O Projeto Interdisciplinaridade dessa Secretaria tinha por intenção contribuir com um ensino que fizesse sentido para as necessidades da vida. Assim, apoiava-se na dinâmica de temas geradores, a qual levava em consideração a realidade e a necessidade dos alunos e da comunidade. Criava-se um contexto de conscientização sociopolítica de acordo com a teoria freiriana, em uma busca conjunta de ações que articulavam interdisciplinarmente não só as questões sociais, mas também os conteúdos das diferentes disciplinas curriculares. Após quatro anos de trabalho e da gestão Paulo Freire na Secretaria de Educação do município de São Paulo, encontramos em Sampaio, Quadrado e Pimentel (1994) alguns pontos, por eles analisados, sobre a proposta interdisciplinar ocorrida nesse período na rede pública municipal. Os autores apontam os aspectos facilitadores bem como os dificultadores desse processo.
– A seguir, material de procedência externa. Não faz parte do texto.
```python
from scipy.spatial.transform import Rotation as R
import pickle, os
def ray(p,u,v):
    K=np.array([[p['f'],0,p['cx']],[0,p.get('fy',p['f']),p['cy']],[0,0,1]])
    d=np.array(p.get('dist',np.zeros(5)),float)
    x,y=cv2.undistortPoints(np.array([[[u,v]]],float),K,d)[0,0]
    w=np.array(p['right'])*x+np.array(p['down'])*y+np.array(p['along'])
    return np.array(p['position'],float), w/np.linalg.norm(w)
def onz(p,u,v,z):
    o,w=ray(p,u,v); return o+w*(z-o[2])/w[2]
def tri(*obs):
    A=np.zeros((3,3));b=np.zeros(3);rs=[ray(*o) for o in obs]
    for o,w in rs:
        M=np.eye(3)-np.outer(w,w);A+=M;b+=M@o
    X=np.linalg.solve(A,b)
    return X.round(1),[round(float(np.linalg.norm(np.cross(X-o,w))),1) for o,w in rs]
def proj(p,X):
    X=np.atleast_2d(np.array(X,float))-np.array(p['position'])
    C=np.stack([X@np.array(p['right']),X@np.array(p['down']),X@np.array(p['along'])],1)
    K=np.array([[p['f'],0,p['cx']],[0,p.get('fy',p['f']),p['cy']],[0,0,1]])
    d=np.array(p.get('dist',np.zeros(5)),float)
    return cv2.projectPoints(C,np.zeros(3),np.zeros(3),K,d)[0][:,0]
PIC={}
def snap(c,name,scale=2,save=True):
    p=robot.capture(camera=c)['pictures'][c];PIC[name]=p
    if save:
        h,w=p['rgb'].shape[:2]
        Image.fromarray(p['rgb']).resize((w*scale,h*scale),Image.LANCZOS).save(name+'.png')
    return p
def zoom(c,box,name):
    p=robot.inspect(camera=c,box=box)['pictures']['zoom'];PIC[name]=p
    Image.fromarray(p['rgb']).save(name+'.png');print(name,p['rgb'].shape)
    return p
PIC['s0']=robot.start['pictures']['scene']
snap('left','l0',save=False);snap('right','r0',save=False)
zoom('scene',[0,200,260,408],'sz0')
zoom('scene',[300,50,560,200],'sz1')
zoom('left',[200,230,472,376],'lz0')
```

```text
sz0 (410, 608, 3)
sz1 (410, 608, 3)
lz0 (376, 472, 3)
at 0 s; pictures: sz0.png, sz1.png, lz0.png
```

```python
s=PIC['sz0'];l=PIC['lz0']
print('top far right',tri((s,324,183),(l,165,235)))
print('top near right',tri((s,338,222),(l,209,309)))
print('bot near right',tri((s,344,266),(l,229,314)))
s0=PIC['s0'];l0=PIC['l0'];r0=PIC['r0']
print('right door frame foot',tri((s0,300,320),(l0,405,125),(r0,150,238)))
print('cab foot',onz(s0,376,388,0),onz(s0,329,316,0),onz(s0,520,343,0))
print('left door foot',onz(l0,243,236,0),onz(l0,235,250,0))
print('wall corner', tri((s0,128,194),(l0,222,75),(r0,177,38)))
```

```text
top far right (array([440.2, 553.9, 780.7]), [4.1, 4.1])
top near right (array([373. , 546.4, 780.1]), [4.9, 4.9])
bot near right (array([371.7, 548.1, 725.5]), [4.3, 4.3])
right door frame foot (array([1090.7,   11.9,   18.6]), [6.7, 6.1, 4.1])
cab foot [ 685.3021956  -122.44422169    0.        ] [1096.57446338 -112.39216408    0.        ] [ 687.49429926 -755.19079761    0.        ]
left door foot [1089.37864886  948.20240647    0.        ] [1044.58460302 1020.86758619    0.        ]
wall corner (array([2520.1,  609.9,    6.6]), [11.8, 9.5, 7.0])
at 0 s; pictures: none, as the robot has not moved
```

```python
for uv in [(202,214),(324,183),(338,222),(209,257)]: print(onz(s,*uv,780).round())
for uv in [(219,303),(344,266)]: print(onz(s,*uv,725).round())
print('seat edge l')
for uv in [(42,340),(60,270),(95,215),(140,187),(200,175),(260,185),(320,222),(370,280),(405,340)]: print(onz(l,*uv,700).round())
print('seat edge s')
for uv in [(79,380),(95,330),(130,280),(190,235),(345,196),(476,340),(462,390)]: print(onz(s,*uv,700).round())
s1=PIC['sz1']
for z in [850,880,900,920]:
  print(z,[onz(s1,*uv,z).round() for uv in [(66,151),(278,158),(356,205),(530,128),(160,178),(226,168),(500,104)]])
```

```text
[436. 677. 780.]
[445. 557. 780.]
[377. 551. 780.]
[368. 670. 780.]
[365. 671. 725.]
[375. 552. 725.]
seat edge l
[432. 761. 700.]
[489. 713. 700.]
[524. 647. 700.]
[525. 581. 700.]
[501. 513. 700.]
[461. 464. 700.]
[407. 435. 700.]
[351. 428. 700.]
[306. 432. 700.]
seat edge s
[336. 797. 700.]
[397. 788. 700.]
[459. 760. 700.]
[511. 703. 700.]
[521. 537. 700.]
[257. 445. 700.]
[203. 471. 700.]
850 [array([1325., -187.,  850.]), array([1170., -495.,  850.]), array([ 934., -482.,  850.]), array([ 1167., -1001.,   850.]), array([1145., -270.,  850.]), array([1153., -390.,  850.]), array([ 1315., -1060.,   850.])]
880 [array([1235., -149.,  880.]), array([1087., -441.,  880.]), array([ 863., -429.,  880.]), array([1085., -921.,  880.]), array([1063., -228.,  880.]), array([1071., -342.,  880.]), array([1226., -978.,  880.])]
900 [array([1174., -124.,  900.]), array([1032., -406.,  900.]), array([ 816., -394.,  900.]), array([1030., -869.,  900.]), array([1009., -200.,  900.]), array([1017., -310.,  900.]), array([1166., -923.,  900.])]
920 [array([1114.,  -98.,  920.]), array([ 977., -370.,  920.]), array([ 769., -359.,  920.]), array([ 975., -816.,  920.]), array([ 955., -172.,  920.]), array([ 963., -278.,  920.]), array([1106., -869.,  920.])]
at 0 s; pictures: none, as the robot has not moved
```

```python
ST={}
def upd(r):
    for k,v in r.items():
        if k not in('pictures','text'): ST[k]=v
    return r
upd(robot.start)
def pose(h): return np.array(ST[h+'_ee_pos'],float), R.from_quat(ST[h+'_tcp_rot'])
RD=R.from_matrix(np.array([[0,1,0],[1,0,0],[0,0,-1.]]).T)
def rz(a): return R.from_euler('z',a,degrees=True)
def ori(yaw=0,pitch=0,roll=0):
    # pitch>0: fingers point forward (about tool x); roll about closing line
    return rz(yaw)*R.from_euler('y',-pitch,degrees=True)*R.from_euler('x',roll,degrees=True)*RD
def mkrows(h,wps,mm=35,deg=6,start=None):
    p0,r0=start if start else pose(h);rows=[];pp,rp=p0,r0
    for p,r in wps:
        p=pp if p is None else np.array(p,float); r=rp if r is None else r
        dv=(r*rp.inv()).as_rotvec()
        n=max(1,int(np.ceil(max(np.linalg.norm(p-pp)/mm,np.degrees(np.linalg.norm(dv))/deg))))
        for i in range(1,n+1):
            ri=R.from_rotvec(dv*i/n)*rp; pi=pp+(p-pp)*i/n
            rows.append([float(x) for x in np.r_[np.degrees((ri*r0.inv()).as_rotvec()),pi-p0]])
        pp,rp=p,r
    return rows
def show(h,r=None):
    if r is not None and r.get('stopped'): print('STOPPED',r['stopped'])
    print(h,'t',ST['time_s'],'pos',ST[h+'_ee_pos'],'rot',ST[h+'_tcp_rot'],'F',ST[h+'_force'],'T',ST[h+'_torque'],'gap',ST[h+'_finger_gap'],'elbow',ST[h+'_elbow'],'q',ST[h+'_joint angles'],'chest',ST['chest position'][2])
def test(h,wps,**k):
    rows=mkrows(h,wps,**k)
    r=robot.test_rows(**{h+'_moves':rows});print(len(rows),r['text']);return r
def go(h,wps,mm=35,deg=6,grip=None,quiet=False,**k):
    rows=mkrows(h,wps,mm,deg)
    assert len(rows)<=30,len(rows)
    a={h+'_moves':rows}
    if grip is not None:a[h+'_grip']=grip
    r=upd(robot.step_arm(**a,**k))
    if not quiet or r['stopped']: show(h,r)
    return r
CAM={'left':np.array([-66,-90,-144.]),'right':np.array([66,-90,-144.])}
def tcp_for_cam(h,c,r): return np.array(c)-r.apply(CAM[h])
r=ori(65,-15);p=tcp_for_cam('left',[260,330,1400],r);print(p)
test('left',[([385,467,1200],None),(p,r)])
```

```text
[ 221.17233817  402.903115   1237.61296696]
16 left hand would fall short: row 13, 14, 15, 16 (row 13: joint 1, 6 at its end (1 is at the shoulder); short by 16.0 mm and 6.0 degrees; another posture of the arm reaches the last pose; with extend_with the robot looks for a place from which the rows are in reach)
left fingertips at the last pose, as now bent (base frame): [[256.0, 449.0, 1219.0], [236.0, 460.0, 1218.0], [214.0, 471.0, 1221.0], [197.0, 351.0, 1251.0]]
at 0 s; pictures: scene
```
Observou-se que os professores insatisfeitos com a prática tradicional de ensino eram os mais dispostos a superar os conflitos iniciais da ação de implantação do Projeto Interdisciplinaridade, como o levantamento do tema gerador e a condução do processo de ensino e aprendizagem entrelaçado com os conteúdos curriculares. Em contrapartida, enquanto havia professores que se pautavam nos conteúdos curriculares já conhecidos e buscavam modos de os integrar, outros realizavam uma ação inversa, que não colaborava com as bases do desafio e da ruptura inerentes ao modelo intencionado. Considera-se que esse é um fator que contribuiu para dificultar a universalização dessas ações nas escolas públicas da cidade de São Paulo.

Foi possível observar fatores que demonstraram resultados positivos na implementação do Projeto Interdisciplinaridade, como: a satisfação dos alunos com relação à escola e ao ensino (declarada pelos próprios alunos), a consideração da escola como referência na comunidade em que estava inserida e o aumento significativo da aprovação escolar. Para além das dificuldades e dos sucessos constatados, os autores afirmam que a ação pedagógica possibilitada pelo Projeto Interdisciplinaridade “[...] revelou traços inovadores de uma política em educação [...]” (SAMPAIO; QUADRADO; PIMENTEL, 1994, p. 107), possível de ser realizada nos mais diversos ambientes escolares, onde a dialogicidade deve seguir como parâmetro metodológico das ações

integradas que envolvem o ensino, especialmente quando ensaiamos propostas de inovação curricular ou metodológica dessa natureza no ambiente educacional.